Спорные истины «школьной» литературы | страница 64
И в первой же главе – бой, где и происходит знакомство с ним и где он, новичок неоперившийся, получает серьезные ранения (в голову и ноги). Раненого, «враждебно и жестоко схватив за воротник», выносит с поля боя 27-летний Иван Морозов (Морозка). «Лицо у парня было бледное, безусое, чистенькое, хотя и вымазанное в крови». Этот эпитет – «чистенький», как ярлык прилепленный Мечику в первой главе, в дальнейшем будет неоднократно повторяться, станет в романе его негативной характеристикой в устах некоторых партизан, в первую очередь Морозки. Уже во второй фразе следующей главы читаем: «Морозка не любил чистеньких людей». И сразу расшифровывается смысл ядовитого клейма: «В его жизненной практике это были непостоянные, никчемные люди, которым нельзя верить». «Никчемный», – припечатает позднее Левинсон. А какова была «жизненная практика» Морозки, позволившая ему судить о «чистеньких» людях? Он «не искал новых дорог», «играл на гармошке, дрался с парнями, пел срамные песни» и «портил» деревенских девок, воровал, пьянствовал, «всё делал необдуманно». И столь же бездумно отправился бороться за советскую власть. Понятно, насколько чужды были ему «чистенькие». Да и не только ему.

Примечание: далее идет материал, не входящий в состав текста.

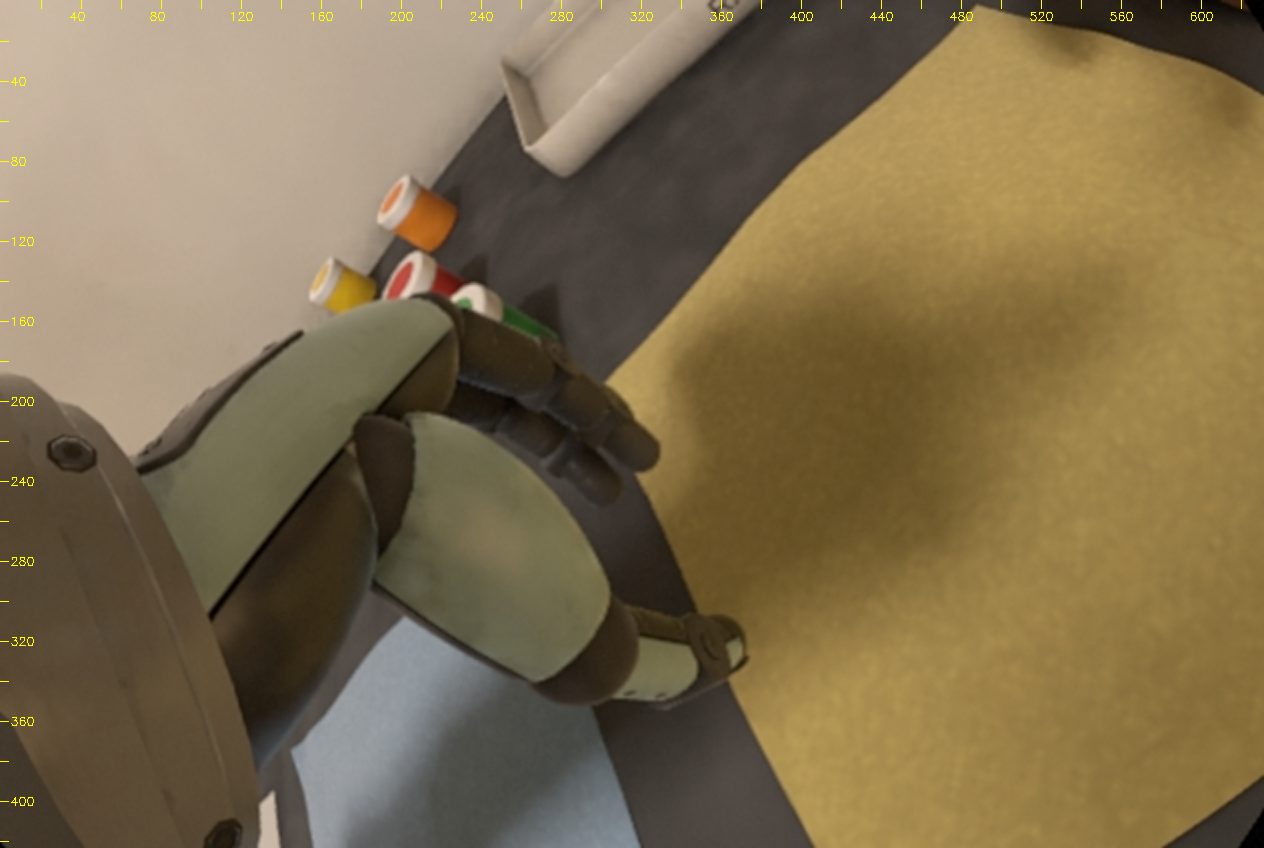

Едва появившись в отряде, Мечик был ни за что ни про что оскорблен и избит, а потом уже стали разбираться, кто он и зачем явился. Морозка смотрел на Мечика «чужим, тяжелым, мутным от ненависти взглядом». Парень осознанно (в отличие от Морозки) пришел в партизанский отряд, чтобы защищать Советы, ему «хотелось борьбы и движения», а отнюдь не карьеры. Он мечтал быть в одном ряду с былинными богатырями, «голова пухла от любопытства, от дерзкого воображения».

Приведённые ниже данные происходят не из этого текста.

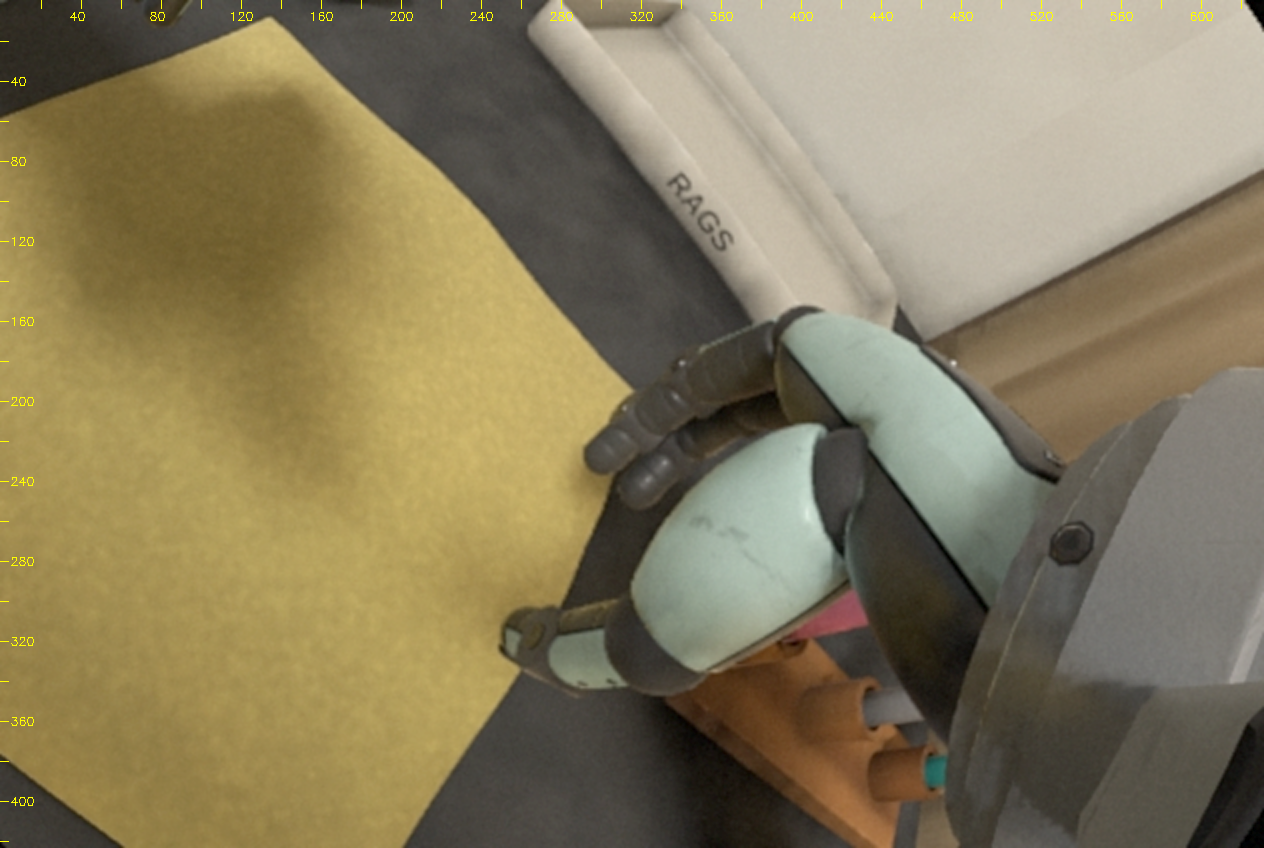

Разочарование наступило очень быстро: «Эти были грязнее, вшивей, жестче и непосредственней. Они крали друг у друга патроны, ругались раздраженным матом из-за каждого пустяка и дрались в кровь из-за куска сала. Они издевались над Мечиком по всякому поводу – над его городским пиджаком, над правильной речью, над тем, что он съедает меньше фунта хлеба за обедом». Никто во взводе не был так унижен, как Мечик. И Левинсон объективно способствовал этому: направил его в самый расхлябанный взвод дурака, пьяницы и халтурщика Кубрака, дал ему самую паршивую, больную ящуром, дряхлую клячу с провалившейся спиной. «Он чувствовал себя так, словно эту обидную кобылку с разляпанными копытами дали ему нарочно, чтобы унизить с самого начала».

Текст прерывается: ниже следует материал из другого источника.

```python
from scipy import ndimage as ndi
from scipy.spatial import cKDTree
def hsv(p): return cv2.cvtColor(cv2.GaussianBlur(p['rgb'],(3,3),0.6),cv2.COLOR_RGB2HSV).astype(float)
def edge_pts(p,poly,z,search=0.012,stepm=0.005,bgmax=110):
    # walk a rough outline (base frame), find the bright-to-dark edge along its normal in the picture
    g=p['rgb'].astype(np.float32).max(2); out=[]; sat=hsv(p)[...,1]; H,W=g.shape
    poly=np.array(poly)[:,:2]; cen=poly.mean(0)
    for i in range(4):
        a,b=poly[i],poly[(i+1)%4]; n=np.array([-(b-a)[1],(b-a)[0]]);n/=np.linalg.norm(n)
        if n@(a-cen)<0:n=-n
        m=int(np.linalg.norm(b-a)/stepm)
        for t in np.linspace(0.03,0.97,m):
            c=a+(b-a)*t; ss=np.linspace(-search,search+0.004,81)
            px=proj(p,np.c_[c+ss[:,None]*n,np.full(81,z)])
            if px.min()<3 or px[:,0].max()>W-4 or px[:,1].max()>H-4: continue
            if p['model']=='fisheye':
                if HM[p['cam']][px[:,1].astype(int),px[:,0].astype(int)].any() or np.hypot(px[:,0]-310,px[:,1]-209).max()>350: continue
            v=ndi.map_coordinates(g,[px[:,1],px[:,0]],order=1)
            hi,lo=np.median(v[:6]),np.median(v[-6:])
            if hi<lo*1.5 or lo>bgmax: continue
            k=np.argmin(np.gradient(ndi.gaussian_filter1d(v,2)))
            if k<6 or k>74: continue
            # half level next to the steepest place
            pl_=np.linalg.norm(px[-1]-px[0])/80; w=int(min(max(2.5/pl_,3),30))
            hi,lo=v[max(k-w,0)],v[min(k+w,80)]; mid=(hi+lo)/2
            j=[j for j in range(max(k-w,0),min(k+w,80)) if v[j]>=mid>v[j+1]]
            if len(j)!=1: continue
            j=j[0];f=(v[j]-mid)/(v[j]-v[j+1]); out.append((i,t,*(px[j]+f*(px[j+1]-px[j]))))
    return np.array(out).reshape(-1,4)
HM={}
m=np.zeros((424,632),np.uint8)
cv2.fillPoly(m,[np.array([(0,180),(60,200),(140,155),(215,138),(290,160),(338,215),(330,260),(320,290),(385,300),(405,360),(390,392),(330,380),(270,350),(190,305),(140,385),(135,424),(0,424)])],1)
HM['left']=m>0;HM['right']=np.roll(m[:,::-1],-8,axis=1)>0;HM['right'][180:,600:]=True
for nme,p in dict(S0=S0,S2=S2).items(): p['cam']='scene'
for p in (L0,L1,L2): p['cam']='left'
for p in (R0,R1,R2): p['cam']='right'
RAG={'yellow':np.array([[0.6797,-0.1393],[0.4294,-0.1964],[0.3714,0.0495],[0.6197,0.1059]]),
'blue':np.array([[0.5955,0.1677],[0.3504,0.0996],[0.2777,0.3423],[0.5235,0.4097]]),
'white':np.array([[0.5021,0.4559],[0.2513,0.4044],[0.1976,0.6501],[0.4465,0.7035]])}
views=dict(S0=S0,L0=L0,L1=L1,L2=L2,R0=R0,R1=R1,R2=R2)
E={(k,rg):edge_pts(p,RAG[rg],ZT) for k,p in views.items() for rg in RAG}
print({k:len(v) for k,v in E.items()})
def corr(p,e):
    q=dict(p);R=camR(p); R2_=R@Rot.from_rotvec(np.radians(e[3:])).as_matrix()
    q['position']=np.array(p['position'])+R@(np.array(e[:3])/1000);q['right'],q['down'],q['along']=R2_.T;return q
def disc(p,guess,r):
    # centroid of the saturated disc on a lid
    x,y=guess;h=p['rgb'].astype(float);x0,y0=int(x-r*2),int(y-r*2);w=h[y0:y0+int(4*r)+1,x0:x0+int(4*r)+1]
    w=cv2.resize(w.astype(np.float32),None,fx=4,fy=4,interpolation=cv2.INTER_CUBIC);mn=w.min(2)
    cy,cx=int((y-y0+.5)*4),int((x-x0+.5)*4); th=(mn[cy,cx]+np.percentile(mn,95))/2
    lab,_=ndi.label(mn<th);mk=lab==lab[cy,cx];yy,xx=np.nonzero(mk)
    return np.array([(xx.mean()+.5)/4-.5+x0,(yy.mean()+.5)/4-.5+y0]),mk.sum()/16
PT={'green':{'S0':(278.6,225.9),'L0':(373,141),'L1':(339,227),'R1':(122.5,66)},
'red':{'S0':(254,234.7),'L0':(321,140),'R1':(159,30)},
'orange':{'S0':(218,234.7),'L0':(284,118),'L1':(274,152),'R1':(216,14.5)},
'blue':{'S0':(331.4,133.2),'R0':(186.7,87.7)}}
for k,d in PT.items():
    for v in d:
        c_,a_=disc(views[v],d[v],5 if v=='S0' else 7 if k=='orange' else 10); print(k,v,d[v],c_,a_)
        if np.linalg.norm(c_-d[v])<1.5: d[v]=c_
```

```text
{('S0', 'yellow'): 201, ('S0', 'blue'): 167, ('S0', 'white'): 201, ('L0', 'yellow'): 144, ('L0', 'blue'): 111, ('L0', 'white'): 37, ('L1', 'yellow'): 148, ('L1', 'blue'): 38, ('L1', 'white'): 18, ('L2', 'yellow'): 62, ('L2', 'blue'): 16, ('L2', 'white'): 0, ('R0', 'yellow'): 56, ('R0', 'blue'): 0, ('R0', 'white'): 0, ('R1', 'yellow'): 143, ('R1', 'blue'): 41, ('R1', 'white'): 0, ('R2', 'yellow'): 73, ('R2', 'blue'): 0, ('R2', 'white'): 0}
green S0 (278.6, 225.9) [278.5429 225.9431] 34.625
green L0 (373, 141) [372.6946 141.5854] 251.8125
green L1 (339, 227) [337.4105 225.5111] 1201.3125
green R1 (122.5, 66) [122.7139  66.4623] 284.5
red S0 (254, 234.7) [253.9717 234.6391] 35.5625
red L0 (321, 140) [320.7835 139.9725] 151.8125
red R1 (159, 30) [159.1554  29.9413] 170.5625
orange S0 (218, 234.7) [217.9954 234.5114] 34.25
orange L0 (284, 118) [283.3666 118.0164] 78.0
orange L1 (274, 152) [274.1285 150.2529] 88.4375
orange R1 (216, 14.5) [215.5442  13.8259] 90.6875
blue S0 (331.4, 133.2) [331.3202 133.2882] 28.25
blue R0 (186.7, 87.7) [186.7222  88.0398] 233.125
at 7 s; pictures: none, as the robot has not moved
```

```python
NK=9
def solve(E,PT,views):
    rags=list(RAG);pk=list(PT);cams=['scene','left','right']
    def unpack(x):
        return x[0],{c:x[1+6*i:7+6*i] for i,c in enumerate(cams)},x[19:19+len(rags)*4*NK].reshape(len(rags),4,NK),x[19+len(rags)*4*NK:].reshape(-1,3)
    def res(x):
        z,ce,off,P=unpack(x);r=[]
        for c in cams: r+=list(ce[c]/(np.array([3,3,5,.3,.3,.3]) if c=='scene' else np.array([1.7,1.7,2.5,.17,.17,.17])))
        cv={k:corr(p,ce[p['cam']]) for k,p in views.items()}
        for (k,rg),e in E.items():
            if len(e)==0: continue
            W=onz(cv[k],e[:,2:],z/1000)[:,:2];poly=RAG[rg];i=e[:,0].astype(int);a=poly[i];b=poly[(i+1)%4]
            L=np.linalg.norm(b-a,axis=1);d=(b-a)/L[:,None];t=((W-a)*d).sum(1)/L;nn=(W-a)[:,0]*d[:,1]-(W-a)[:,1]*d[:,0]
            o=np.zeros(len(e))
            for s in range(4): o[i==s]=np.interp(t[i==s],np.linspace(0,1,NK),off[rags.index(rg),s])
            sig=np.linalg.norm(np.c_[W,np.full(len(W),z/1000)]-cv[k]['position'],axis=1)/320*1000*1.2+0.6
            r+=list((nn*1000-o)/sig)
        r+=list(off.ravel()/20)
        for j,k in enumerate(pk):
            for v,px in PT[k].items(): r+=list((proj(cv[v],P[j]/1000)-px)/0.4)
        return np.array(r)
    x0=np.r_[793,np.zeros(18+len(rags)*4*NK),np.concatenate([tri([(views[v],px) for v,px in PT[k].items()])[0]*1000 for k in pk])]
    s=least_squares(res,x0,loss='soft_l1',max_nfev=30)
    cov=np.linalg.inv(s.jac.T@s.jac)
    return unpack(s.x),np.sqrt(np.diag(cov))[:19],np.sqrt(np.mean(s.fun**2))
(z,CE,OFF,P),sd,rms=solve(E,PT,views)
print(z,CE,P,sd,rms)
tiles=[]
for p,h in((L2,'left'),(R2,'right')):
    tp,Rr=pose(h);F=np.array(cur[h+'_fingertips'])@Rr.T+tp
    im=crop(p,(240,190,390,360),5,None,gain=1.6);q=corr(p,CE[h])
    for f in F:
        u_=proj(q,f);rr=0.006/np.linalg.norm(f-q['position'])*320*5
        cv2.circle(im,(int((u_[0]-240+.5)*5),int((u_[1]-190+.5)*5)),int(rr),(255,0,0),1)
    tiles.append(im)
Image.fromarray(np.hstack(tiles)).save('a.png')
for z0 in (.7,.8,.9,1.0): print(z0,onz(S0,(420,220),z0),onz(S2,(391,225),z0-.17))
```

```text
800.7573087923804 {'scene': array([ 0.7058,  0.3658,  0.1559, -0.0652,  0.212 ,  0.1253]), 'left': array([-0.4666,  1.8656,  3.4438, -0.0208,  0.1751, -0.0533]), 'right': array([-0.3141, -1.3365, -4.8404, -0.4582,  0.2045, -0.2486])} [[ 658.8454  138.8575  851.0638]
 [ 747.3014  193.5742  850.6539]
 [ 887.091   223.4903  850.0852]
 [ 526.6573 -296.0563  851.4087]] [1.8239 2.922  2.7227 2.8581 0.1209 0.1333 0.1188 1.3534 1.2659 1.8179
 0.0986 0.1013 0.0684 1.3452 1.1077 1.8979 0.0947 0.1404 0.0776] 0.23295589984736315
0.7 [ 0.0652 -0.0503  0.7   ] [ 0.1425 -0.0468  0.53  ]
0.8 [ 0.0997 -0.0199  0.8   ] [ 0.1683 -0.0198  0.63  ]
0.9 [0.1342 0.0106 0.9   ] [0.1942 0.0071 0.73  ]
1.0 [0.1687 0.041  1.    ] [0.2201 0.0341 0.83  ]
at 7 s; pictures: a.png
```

Господи! Да разве забредший в отряд человек стал бы терпеть эти издевательства? В два счета сбежал бы (ведь уходили же некоторые). Мечик не сбежал. Он вступил на труднейшую тропу жизни и смерти, «трудный крестный путь лежал впереди». Недавний гимназист терпит. Почему? Да всё потому же, что он не случайный гость, он шел в отряд с «хорошим, наивным, но искренним чувством», он идейный борец, в чем убеждают и его рассуждения в беседе с Левинсоном, и всё его поведение в стане тех людей, которые представляют собой чуть улучшенный, но в общем тот же тип новых хозяев страны, что изображены в «Двенадцати» Блока, – невежественных, презирающих интеллигенцию; это люди невысокой морали и культуры, идущие по земле «без имени святого», отрицающие, по выражению Левинсона, «злого и глупого Бога» и живущие по странному принципу, изреченному в другое время поэтом Семеном Гудзенко: «Нас не надо жалеть: ведь и мы никого не жалели».